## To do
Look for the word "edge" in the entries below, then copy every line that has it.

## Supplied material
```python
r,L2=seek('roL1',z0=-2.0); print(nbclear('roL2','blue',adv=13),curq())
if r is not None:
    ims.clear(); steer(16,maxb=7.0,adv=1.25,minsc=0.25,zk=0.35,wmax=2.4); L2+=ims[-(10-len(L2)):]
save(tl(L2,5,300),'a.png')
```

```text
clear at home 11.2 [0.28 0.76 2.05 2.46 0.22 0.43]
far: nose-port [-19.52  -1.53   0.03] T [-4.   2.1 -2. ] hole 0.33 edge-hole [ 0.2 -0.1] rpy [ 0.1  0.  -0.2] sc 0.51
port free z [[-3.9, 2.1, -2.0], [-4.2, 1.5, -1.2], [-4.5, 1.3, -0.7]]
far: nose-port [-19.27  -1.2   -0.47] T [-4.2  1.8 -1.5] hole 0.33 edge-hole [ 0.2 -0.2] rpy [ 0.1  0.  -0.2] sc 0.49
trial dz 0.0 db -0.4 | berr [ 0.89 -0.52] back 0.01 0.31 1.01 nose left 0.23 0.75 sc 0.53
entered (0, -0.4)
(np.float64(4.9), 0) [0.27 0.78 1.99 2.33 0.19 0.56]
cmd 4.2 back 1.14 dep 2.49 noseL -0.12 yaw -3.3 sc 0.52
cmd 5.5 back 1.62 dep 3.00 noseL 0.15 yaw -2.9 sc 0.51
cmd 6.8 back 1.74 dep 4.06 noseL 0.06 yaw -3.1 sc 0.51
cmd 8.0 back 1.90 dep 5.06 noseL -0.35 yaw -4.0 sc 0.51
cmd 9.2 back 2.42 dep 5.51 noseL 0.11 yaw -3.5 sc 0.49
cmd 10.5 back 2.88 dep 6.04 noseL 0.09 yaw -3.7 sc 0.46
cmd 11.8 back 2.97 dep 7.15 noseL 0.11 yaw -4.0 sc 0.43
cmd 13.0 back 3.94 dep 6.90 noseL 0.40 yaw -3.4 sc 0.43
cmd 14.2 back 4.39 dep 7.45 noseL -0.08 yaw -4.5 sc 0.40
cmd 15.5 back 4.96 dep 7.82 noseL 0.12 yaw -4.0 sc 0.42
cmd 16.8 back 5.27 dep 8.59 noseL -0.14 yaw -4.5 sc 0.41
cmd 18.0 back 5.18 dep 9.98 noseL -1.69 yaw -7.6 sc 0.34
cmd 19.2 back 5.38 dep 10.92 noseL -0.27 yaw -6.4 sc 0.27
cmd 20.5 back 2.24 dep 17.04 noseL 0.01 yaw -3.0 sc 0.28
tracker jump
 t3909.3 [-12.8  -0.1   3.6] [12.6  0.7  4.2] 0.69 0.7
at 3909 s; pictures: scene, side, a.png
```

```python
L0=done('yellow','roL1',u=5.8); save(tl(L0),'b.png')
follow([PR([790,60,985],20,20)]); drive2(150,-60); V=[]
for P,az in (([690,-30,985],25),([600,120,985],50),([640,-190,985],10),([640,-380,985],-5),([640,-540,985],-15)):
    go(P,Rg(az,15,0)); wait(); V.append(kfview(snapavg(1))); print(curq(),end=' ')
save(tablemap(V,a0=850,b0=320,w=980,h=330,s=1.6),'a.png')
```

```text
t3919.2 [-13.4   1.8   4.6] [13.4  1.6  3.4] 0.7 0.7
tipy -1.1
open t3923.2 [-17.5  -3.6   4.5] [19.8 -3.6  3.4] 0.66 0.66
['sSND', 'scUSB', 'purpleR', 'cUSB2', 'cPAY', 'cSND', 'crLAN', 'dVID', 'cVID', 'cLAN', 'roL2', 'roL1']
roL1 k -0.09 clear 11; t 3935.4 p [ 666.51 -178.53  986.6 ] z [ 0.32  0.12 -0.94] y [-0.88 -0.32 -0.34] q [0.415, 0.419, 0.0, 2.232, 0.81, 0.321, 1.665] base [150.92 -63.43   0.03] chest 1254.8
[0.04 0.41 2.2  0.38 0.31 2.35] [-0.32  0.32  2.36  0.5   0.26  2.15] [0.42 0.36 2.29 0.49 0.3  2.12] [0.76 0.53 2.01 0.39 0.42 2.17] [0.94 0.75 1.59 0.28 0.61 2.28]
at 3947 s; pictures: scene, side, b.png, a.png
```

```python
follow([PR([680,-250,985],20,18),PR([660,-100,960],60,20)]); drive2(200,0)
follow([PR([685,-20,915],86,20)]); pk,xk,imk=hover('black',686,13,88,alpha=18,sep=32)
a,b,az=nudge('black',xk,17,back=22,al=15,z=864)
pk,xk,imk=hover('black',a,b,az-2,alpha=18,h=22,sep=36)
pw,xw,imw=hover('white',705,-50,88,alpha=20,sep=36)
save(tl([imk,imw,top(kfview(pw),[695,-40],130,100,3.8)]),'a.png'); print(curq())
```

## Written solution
far: nose-port [-19.52  -1.53   0.03] T [-4.   2.1 -2. ] hole 0.33 edge-hole [ 0.2 -0.1] rpy [ 0.1  0.  -0.2] sc 0.51
far: nose-port [-19.27  -1.2   -0.47] T [-4.2  1.8 -1.5] hole 0.33 edge-hole [ 0.2 -0.2] rpy [ 0.1  0.  -0.2] sc 0.49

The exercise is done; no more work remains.